И слыша в баритоне Татарникова нарастающую злость, Андрей с деланным сокрушением сказал:
– К сожалению, – хватило моей фантазии недостаточно.
– Так начинается предательство! Странно: сегодня трое из нас попятились назад. Объясняю подобные шаги малодушием, а может быть, и трусостью. Поэтому считаю – наступает нищета нашей дружбы. – И Татарников, глядя с металлическим отчуждением то на Андрея, то на Мишина, прибавил: – Как видно, всем нам следует разбежаться, чтобы не усугублять неприятие друг друга, если не вражду…
– Это глупо, Виталий! – не удержался Андрей. – Чего ради сжигаешь корабли? Думаешь, сейчас ты отличился блеском аналитических способностей? Тогда лучше скажи на простом русском языке – что предлагаешь ты? Татарников веско ответил:
– Просве-щать! Учить уму-разуму! Объяснять, кто друг и кто враг. Организовывать протесты, демонстрации, гражданское неповиновение. Лучше никогда, чем поздно!…
– А практически как? Газеты, радио, телевидение в руках демократической шпаны. Идти в народ? Начать движение народников? Ты уверен, что народ потянется, зевнет, проснется и начнет слушать болтунов-интеллигентов? Я – не уверен. Хотя исконного средневекового послушания в России никогда не было и в помине!

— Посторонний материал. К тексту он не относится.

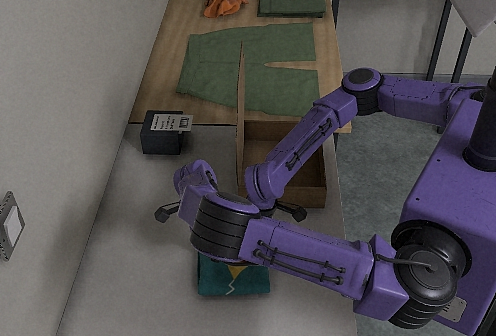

– Без оружия народу ничего не сделать, други мои, – сказал вдруг Спирин с безучастным спокойствием. – Все остальное – говорильня.
– Вот что неплохо бы! – поддержал вдохновенно Татарников. – Но где оно?
– Господи! – вскрикнул Жарков, поеживаясь, как от холода. – Господи, за что наказание такое? Снизойди к ним, дай им разум, просвети… О каком они оружии? Зачем?
– Ханжит актер, – скривился Татарников. – Из какой пьесы? Ух, сильно ханжит! С каких времен он стал у нас верующим? Отчего ты так замандражировал? Отчего перепугался? Пока еще тебя не арестовывают. Оружия у тебя пока нет.
– Я ухожу, я уйду… мне что-то плохо, голова болит, – забормотал обморочно Жарков. – Мне надо… на воздух. Сейчас выйду, посижу во дворе на скамейке…
Он встал и при всеобщем молчании шатко двинулся к двери. Татарников сказал вслед:
– Медвежья болезнь.
– Бывает и другое, – сказал Спирин.
Спирин сидел на крайнем диване поблизости от двери и, когда Жарков проходил мимо, он протянул ему для прощания руку и, не выпуская вялую кисть Жаркова, привлек его к себе не так чтобы очень сильно, но тот споткнулся на толстых ногах, обжатых джинсами, жалобно вскрикнул:
– Ай, больно!
– Неужели больно? – равнодушно не поверил Спирин.
– Пусти руку! – застонал Жарков, вырываясь. – Ты мне пальцы сломаешь! Больно, больно же!